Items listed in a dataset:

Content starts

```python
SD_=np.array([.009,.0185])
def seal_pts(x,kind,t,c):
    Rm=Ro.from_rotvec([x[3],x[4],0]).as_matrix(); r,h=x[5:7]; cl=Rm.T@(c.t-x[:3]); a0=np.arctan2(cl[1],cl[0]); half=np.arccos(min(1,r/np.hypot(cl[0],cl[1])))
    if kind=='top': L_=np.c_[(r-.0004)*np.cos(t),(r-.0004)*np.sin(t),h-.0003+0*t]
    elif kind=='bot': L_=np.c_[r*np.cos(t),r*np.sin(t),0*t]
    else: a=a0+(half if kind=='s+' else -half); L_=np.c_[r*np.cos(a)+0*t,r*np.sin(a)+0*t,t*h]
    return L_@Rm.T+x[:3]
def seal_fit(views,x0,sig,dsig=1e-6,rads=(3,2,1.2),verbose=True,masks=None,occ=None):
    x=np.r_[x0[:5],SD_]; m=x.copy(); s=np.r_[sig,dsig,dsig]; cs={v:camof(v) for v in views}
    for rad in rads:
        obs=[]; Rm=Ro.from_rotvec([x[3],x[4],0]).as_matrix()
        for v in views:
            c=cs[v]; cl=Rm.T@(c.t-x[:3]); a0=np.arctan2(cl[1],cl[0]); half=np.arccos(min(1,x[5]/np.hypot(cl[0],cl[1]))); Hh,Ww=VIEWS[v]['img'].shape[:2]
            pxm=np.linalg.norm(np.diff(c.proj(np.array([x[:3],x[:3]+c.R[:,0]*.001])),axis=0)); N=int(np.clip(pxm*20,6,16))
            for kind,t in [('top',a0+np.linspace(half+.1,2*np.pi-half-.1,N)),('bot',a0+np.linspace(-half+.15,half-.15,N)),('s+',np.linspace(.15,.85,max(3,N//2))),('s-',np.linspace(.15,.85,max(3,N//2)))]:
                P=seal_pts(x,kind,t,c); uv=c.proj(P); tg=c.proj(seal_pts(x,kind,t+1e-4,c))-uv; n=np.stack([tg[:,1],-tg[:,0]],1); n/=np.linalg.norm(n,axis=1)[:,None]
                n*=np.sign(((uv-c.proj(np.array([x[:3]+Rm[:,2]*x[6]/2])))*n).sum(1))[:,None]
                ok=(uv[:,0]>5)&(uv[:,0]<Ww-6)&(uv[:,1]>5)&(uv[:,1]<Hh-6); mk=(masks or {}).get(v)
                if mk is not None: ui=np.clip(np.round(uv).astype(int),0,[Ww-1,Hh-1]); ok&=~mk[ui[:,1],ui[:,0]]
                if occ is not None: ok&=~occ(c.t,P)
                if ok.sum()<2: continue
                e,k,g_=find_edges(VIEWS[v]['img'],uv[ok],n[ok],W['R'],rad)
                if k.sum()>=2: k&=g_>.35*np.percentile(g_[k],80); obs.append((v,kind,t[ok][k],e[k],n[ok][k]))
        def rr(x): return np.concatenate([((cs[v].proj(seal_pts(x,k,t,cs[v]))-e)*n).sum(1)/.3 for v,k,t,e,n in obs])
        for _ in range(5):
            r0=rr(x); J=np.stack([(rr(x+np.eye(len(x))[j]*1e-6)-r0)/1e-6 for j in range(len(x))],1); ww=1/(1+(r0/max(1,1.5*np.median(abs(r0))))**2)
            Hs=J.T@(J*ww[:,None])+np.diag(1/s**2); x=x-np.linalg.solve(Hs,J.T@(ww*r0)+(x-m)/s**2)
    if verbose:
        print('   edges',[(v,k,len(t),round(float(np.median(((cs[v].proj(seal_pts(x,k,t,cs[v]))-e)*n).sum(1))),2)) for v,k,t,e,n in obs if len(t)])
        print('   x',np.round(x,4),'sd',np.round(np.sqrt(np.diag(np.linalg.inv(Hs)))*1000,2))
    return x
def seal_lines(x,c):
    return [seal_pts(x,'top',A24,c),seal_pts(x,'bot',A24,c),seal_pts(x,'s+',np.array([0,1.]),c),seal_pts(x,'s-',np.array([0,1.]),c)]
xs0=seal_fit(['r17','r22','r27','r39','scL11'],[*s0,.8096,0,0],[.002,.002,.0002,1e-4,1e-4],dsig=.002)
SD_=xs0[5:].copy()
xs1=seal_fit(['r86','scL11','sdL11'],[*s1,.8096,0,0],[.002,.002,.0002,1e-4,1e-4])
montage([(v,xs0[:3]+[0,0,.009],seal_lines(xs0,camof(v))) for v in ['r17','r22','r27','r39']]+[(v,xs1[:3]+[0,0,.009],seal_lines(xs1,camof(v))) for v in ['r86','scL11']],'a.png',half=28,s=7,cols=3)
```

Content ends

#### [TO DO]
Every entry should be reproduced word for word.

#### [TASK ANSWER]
```python
SD_=np.array([.009,.0185])
def seal_pts(x,kind,t,c):
    Rm=Ro.from_rotvec([x[3],x[4],0]).as_matrix(); r,h=x[5:7]; cl=Rm.T@(c.t-x[:3]); a0=np.arctan2(cl[1],cl[0]); half=np.arccos(min(1,r/np.hypot(cl[0],cl[1])))
    if kind=='top': L_=np.c_[(r-.0004)*np.cos(t),(r-.0004)*np.sin(t),h-.0003+0*t]
    elif kind=='bot': L_=np.c_[r*np.cos(t),r*np.sin(t),0*t]
    else: a=a0+(half if kind=='s+' else -half); L_=np.c_[r*np.cos(a)+0*t,r*np.sin(a)+0*t,t*h]
    return L_@Rm.T+x[:3]
def seal_fit(views,x0,sig,dsig=1e-6,rads=(3,2,1.2),verbose=True,masks=None,occ=None):
    x=np.r_[x0[:5],SD_]; m=x.copy(); s=np.r_[sig,dsig,dsig]; cs={v:camof(v) for v in views}
    for rad in rads:
        obs=[]; Rm=Ro.from_rotvec([x[3],x[4],0]).as_matrix()
        for v in views:
            c=cs[v]; cl=Rm.T@(c.t-x[:3]); a0=np.arctan2(cl[1],cl[0]); half=np.arccos(min(1,x[5]/np.hypot(cl[0],cl[1]))); Hh,Ww=VIEWS[v]['img'].shape[:2]
            pxm=np.linalg.norm(np.diff(c.proj(np.array([x[:3],x[:3]+c.R[:,0]*.001])),axis=0)); N=int(np.clip(pxm*20,6,16))
            for kind,t in [('top',a0+np.linspace(half+.1,2*np.pi-half-.1,N)),('bot',a0+np.linspace(-half+.15,half-.15,N)),('s+',np.linspace(.15,.85,max(3,N//2))),('s-',np.linspace(.15,.85,max(3,N//2)))]:
                P=seal_pts(x,kind,t,c); uv=c.proj(P); tg=c.proj(seal_pts(x,kind,t+1e-4,c))-uv; n=np.stack([tg[:,1],-tg[:,0]],1); n/=np.linalg.norm(n,axis=1)[:,None]
                n*=np.sign(((uv-c.proj(np.array([x[:3]+Rm[:,2]*x[6]/2])))*n).sum(1))[:,None]
                ok=(uv[:,0]>5)&(uv[:,0]<Ww-6)&(uv[:,1]>5)&(uv[:,1]<Hh-6); mk=(masks or {}).get(v)
                if mk is not None: ui=np.clip(np.round(uv).astype(int),0,[Ww-1,Hh-1]); ok&=~mk[ui[:,1],ui[:,0]]
                if occ is not None: ok&=~occ(c.t,P)
                if ok.sum()<2: continue
                e,k,g_=find_edges(VIEWS[v]['img'],uv[ok],n[ok],W['R'],rad)
                if k.sum()>=2: k&=g_>.35*np.percentile(g_[k],80); obs.append((v,kind,t[ok][k],e[k],n[ok][k]))
        def rr(x): return np.concatenate([((cs[v].proj(seal_pts(x,k,t,cs[v]))-e)*n).sum(1)/.3 for v,k,t,e,n in obs])
        for _ in range(5):
            r0=rr(x); J=np.stack([(rr(x+np.eye(len(x))[j]*1e-6)-r0)/1e-6 for j in range(len(x))],1); ww=1/(1+(r0/max(1,1.5*np.median(abs(r0))))**2)
            Hs=J.T@(J*ww[:,None])+np.diag(1/s**2); x=x-np.linalg.solve(Hs,J.T@(ww*r0)+(x-m)/s**2)
    if verbose:
        print('   edges',[(v,k,len(t),round(float(np.median(((cs[v].proj(seal_pts(x,k,t,cs[v]))-e)*n).sum(1))),2)) for v,k,t,e,n in obs if len(t)])
        print('   x',np.round(x,4),'sd',np.round(np.sqrt(np.diag(np.linalg.inv(Hs)))*1000,2))
    return x
def seal_lines(x,c):
    return [seal_pts(x,'top',A24,c),seal_pts(x,'bot',A24,c),seal_pts(x,'s+',np.array([0,1.]),c),seal_pts(x,'s-',np.array([0,1.]),c)]
xs0=seal_fit(['r17','r22','r27','r39','scL11'],[*s0,.8096,0,0],[.002,.002,.0002,1e-4,1e-4],dsig=.002)
SD_=xs0[5:].copy()
xs1=seal_fit(['r86','scL11','sdL11'],[*s1,.8096,0,0],[.002,.002,.0002,1e-4,1e-4])
montage([(v,xs0[:3]+[0,0,.009],seal_lines(xs0,camof(v))) for v in ['r17','r22','r27','r39']]+[(v,xs1[:3]+[0,0,.009],seal_lines(xs1,camof(v))) for v in ['r86','scL11']],'a.png',half=28,s=7,cols=3)
```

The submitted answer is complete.